L’autorità Giudiziaria ed i carabinieri Forestali sono quindi riusciti ad individuare una organizzazione criminale capeggiata da soggetti di origine calabrese,  tutti con numerosi precedenti penali, i quali attraverso una complessa struttura fatta di impianti autorizzati complici e trasportatori compiacenti, società fittizie intestate a prestanome e documentazione falsa, gestiva un ingente traffico di rifiuti urbani e industriali provenienti da impianti campani (in perenne condizione di “sovraccarico”) i quali, attraverso una vorticosa serie di “passaggi” tra impianti a volte reali a volte fittizi, finivano in capannoni abbandonati in diverse aree industriali del Nord Italia che venivano riempiti e poi chiusi saldandone addirittura le porte.

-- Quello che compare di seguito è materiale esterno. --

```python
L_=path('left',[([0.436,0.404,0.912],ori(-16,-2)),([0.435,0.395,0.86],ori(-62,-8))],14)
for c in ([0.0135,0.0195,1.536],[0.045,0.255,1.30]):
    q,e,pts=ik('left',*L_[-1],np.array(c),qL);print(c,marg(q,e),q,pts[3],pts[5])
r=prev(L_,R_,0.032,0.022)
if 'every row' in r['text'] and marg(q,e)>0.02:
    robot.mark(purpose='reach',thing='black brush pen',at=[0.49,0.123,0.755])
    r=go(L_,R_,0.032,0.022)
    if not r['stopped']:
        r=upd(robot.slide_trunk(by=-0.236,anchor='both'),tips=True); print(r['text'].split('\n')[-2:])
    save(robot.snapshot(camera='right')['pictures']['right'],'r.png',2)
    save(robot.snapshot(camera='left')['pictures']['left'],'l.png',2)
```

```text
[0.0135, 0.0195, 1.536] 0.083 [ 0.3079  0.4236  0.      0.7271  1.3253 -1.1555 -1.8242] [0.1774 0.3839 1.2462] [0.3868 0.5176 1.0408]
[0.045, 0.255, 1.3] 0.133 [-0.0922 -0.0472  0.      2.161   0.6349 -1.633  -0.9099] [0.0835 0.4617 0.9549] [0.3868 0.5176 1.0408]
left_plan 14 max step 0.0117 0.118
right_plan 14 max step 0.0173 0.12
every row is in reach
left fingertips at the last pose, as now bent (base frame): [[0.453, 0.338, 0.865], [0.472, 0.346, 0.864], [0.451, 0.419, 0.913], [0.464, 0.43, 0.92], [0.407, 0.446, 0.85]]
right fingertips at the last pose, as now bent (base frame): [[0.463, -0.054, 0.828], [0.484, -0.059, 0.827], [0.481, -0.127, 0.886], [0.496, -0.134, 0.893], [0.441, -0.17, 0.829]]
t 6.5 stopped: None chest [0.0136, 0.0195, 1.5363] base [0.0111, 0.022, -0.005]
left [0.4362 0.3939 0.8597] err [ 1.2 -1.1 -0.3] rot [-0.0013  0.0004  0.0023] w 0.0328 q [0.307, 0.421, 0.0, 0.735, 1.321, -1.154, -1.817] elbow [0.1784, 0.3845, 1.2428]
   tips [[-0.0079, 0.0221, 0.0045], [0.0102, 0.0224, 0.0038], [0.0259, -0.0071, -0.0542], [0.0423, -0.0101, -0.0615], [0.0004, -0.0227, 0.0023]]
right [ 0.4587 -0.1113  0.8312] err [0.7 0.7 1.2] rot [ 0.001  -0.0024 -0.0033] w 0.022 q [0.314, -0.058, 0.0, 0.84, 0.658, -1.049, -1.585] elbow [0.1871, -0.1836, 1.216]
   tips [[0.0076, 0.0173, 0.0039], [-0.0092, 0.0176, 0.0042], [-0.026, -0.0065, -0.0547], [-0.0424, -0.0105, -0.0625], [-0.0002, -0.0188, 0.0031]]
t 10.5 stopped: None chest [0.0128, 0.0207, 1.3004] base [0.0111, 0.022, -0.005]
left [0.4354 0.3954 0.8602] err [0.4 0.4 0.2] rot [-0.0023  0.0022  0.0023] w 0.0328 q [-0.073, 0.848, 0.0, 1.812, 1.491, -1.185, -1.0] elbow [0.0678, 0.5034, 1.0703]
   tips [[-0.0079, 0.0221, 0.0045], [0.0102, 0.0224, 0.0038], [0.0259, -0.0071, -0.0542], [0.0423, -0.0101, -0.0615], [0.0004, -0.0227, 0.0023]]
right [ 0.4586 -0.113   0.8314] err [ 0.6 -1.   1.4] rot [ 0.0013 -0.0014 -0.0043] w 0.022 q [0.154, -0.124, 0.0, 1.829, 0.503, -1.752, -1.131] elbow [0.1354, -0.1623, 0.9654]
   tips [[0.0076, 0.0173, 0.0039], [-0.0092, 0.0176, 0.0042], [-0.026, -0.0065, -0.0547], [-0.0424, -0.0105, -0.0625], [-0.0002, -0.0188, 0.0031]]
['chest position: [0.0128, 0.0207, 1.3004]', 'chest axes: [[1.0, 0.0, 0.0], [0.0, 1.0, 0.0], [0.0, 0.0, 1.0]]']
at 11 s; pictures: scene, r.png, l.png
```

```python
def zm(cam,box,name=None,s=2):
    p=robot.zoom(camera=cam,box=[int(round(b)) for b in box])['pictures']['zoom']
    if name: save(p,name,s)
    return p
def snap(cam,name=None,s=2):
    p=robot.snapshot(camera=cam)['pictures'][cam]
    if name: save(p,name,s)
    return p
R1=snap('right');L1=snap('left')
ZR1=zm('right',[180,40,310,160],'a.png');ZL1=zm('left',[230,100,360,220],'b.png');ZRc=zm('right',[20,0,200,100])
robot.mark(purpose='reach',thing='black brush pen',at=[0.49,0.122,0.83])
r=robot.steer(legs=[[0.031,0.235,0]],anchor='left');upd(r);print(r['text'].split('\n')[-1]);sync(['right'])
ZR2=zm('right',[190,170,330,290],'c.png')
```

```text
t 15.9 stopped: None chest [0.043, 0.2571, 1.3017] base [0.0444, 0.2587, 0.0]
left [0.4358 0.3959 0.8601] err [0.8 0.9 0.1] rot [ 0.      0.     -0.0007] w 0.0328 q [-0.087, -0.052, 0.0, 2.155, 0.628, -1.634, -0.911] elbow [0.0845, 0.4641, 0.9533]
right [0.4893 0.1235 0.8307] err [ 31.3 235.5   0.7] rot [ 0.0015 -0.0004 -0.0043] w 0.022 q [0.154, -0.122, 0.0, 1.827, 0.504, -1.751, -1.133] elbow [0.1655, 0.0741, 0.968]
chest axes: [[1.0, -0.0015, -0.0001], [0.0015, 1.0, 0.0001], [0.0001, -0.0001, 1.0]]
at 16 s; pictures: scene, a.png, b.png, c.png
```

È stata, altresì, documentato dagli investigatori attraverso monitoraggio GPS dei camion e pedinamenti a distanza,  l’interramento di un carico di 25 tonnellate di rifiuti presso una cava dismessa di Lamezia Terme, reato poi interrotto in flagranza.

I rifiuti provenienti da impianti dell’hinterland Napoletano erano intermediati da una società di Acerra la quale si occupava di individuare destini “apparentemente leciti” a rifiuti non trattati come dovuto. Ciò avveniva grazie alla disponibilità di trasportatori “di fiducia” ed al ruolo fondamentale svolto da un impianto di trattamento autorizzato in provincia di Como il quale fungeva da reale “snodo” del traffico, garantendo al sodalizio criminale un “destino formalmente corretto” dei vari trasporti. In realtà i rifiuti solo apparentemente venivano trattati presso l’impianto comasco, in realtà venivano destinati tal quali a riempire capannoni dismessi, ad essere abbandonati in ex aree industriali, ad essere interrati. I trasportatori compiacenti venivano scortati di volta in volta da apposite staffette che li guidavano nel sito abusivo “del momento”.